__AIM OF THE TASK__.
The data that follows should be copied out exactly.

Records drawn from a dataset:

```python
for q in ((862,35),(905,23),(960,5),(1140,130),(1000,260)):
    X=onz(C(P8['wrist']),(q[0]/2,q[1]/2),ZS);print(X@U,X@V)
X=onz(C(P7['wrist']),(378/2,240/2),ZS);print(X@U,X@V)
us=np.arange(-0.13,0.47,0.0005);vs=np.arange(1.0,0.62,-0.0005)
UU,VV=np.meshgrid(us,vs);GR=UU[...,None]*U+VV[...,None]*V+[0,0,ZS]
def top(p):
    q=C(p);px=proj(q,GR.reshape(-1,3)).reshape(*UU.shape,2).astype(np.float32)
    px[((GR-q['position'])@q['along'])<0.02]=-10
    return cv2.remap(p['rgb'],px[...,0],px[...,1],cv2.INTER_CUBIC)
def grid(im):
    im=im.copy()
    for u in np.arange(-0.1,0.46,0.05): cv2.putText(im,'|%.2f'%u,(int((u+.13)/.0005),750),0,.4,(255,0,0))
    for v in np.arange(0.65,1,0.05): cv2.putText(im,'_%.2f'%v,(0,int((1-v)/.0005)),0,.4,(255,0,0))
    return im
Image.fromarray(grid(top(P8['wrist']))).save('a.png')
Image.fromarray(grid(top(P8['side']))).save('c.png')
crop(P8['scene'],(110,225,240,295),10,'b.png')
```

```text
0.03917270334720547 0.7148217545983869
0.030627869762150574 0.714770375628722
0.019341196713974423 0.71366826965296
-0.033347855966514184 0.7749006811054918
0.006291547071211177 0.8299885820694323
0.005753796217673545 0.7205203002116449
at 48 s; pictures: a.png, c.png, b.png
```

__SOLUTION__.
```python
for q in ((862,35),(905,23),(960,5),(1140,130),(1000,260)):
    X=onz(C(P8['wrist']),(q[0]/2,q[1]/2),ZS);print(X@U,X@V)
X=onz(C(P7['wrist']),(378/2,240/2),ZS);print(X@U,X@V)
us=np.arange(-0.13,0.47,0.0005);vs=np.arange(1.0,0.62,-0.0005)
UU,VV=np.meshgrid(us,vs);GR=UU[...,None]*U+VV[...,None]*V+[0,0,ZS]
def top(p):
    q=C(p);px=proj(q,GR.reshape(-1,3)).reshape(*UU.shape,2).astype(np.float32)
    px[((GR-q['position'])@q['along'])<0.02]=-10
    return cv2.remap(p['rgb'],px[...,0],px[...,1],cv2.INTER_CUBIC)
def grid(im):
    im=im.copy()
    for u in np.arange(-0.1,0.46,0.05): cv2.putText(im,'|%.2f'%u,(int((u+.13)/.0005),750),0,.4,(255,0,0))
    for v in np.arange(0.65,1,0.05): cv2.putText(im,'_%.2f'%v,(0,int((1-v)/.0005)),0,.4,(255,0,0))
    return im
Image.fromarray(grid(top(P8['wrist']))).save('a.png')
Image.fromarray(grid(top(P8['side']))).save('c.png')
crop(P8['scene'],(110,225,240,295),10,'b.png')
```

```text
0.03917270334720547 0.7148217545983869
0.030627869762150574 0.714770375628722
0.019341196713974423 0.71366826965296
-0.033347855966514184 0.7749006811054918
0.006291547071211177 0.8299885820694323
0.005753796217673545 0.7205203002116449
at 48 s; pictures: a.png, c.png, b.png
```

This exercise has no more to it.